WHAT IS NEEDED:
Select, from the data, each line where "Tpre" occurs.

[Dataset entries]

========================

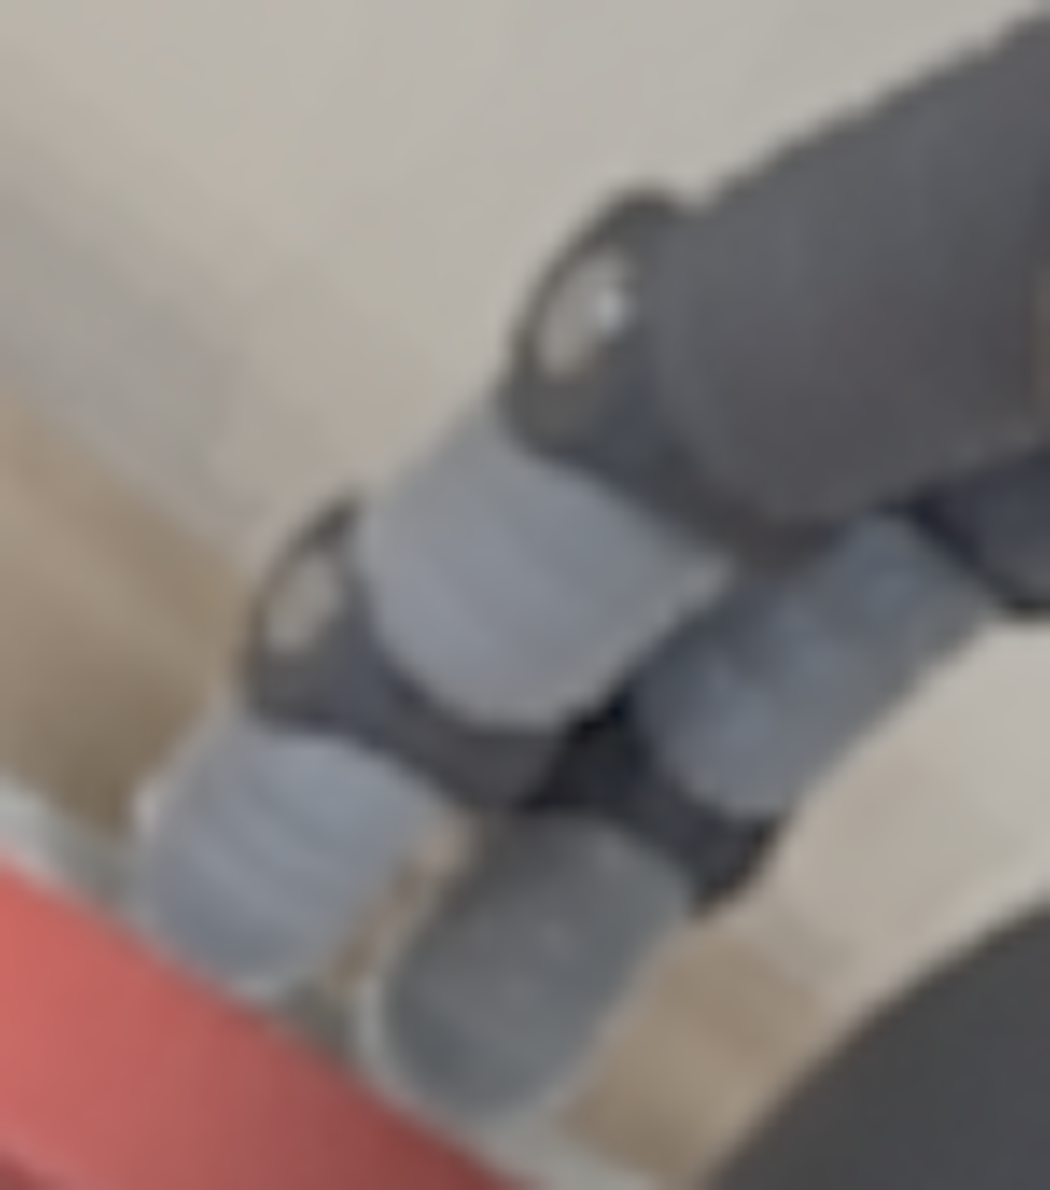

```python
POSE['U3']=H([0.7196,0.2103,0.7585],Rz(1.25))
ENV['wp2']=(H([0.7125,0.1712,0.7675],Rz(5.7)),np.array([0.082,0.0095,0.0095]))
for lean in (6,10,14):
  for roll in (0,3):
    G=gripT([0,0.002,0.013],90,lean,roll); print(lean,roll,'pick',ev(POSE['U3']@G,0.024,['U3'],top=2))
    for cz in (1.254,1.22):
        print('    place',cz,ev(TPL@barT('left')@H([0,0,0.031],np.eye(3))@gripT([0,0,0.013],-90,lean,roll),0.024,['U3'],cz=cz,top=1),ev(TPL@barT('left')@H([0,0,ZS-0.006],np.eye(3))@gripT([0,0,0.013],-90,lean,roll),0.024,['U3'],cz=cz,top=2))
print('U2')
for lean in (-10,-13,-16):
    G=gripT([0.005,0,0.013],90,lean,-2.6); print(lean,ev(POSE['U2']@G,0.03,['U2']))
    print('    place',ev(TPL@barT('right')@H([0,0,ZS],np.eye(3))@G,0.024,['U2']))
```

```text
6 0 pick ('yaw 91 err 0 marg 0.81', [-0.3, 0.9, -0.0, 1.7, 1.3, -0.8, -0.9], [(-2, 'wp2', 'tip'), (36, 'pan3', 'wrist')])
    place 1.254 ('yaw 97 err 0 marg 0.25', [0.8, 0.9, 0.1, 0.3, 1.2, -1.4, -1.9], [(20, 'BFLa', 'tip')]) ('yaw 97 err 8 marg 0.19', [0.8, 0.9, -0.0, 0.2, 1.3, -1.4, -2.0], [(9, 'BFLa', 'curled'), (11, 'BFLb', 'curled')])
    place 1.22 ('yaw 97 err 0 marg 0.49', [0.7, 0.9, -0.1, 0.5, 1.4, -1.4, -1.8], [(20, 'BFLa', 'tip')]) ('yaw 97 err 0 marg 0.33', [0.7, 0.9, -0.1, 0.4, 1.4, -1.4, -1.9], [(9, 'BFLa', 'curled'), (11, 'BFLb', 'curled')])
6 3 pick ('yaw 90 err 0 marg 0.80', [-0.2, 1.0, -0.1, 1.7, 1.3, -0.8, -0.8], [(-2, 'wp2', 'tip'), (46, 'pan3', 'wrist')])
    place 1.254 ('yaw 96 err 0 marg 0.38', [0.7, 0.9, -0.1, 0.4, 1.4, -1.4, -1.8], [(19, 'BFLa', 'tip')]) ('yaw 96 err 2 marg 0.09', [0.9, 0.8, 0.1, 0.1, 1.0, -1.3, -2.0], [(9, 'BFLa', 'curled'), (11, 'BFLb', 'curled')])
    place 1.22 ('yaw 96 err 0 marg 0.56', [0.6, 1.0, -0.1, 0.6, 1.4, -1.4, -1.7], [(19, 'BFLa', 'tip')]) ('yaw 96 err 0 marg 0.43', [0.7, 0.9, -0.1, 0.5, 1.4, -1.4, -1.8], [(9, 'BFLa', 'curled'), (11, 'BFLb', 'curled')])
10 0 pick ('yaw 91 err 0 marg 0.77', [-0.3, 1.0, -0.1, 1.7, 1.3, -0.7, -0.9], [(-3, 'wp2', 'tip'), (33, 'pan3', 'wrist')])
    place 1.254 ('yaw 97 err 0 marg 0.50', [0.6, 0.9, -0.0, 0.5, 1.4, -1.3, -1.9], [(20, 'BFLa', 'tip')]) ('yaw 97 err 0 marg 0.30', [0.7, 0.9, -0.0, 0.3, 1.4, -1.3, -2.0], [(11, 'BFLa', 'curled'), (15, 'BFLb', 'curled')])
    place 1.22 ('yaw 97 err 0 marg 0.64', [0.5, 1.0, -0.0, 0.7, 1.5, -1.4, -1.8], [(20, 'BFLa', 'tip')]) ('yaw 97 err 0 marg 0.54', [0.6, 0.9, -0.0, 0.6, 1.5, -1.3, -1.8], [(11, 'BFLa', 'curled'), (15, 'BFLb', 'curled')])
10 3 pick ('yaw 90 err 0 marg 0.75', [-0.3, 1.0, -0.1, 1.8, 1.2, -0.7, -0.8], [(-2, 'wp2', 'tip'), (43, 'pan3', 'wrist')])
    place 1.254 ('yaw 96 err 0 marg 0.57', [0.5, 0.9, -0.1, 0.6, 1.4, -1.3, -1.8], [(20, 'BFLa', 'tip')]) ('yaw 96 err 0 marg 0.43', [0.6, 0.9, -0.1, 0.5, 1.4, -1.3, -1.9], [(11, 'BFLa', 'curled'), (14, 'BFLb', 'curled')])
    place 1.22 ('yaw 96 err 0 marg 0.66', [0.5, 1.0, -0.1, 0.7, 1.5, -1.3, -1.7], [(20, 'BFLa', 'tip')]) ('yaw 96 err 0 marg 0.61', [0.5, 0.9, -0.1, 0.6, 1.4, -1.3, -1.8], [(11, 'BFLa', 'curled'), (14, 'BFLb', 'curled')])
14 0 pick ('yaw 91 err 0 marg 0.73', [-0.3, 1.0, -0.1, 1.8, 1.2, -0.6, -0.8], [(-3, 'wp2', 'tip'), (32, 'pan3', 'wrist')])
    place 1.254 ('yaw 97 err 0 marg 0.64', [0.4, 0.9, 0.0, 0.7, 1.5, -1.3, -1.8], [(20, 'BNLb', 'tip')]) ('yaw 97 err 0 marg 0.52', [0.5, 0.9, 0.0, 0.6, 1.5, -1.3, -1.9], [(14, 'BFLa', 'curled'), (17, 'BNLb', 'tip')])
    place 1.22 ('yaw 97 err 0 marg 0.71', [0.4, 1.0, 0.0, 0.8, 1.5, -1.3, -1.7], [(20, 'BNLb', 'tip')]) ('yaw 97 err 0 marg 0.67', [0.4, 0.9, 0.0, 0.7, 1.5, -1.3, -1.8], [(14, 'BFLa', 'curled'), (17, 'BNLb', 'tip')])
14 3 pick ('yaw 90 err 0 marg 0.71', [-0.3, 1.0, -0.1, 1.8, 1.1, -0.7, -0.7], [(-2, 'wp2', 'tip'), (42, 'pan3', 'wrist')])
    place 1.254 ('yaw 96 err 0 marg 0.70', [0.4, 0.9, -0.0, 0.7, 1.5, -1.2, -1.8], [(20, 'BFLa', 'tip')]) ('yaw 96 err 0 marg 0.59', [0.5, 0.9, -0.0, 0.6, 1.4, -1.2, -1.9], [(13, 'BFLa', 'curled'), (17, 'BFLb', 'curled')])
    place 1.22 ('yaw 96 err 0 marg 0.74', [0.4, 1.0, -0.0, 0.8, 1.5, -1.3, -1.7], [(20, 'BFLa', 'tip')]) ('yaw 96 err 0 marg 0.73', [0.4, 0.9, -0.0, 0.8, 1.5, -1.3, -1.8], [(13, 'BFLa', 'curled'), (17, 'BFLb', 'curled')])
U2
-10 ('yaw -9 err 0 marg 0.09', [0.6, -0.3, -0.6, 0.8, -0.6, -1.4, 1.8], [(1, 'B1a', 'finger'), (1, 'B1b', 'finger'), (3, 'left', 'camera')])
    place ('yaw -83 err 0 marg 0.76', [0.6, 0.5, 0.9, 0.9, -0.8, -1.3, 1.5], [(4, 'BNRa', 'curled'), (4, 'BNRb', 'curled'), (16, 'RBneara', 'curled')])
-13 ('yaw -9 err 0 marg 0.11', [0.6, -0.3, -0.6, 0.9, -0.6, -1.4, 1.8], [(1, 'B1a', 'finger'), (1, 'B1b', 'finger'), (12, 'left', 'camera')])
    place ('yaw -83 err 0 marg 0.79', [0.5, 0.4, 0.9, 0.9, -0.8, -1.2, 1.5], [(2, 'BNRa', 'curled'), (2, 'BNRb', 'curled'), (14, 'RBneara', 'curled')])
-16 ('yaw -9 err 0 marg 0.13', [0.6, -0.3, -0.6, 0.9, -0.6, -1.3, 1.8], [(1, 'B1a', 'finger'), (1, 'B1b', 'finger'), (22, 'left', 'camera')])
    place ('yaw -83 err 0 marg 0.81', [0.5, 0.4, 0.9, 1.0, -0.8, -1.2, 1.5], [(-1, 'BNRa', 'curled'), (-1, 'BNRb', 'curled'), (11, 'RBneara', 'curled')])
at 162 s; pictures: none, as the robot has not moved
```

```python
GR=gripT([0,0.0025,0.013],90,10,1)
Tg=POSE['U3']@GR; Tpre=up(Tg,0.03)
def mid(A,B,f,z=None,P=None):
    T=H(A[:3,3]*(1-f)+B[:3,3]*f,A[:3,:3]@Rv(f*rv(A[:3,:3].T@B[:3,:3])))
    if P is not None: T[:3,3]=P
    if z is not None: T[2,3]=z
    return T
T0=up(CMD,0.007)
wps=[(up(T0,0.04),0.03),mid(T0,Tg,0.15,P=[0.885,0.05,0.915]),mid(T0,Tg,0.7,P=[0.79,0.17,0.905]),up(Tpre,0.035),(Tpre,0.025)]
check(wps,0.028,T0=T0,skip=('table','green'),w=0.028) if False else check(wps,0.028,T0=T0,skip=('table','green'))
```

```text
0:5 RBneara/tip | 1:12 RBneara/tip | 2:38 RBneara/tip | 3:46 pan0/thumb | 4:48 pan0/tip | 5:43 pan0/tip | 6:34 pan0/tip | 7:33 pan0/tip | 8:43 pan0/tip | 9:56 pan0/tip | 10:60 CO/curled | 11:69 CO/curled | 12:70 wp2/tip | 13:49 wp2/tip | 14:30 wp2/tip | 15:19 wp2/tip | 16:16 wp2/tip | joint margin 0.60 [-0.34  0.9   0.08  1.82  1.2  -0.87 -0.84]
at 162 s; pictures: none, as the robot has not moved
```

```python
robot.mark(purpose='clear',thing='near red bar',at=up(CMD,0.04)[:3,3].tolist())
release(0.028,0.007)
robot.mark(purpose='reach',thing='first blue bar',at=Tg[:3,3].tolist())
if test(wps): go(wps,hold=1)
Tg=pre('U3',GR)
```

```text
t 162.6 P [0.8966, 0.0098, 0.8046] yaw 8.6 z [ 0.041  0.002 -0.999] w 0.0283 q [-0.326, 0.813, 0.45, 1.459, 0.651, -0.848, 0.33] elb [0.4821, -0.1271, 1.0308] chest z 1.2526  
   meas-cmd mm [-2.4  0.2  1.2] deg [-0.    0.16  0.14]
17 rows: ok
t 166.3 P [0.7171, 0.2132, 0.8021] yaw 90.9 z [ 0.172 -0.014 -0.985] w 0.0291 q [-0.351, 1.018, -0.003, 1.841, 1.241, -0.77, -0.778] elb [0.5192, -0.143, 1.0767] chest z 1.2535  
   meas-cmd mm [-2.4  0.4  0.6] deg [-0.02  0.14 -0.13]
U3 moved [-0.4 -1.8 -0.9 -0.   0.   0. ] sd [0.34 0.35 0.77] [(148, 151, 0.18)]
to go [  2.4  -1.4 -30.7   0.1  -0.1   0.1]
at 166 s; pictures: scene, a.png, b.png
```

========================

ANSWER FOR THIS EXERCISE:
Tg=POSE['U3']@GR; Tpre=up(Tg,0.03)
wps=[(up(T0,0.04),0.03),mid(T0,Tg,0.15,P=[0.885,0.05,0.915]),mid(T0,Tg,0.7,P=[0.79,0.17,0.905]),up(Tpre,0.035),(Tpre,0.025)]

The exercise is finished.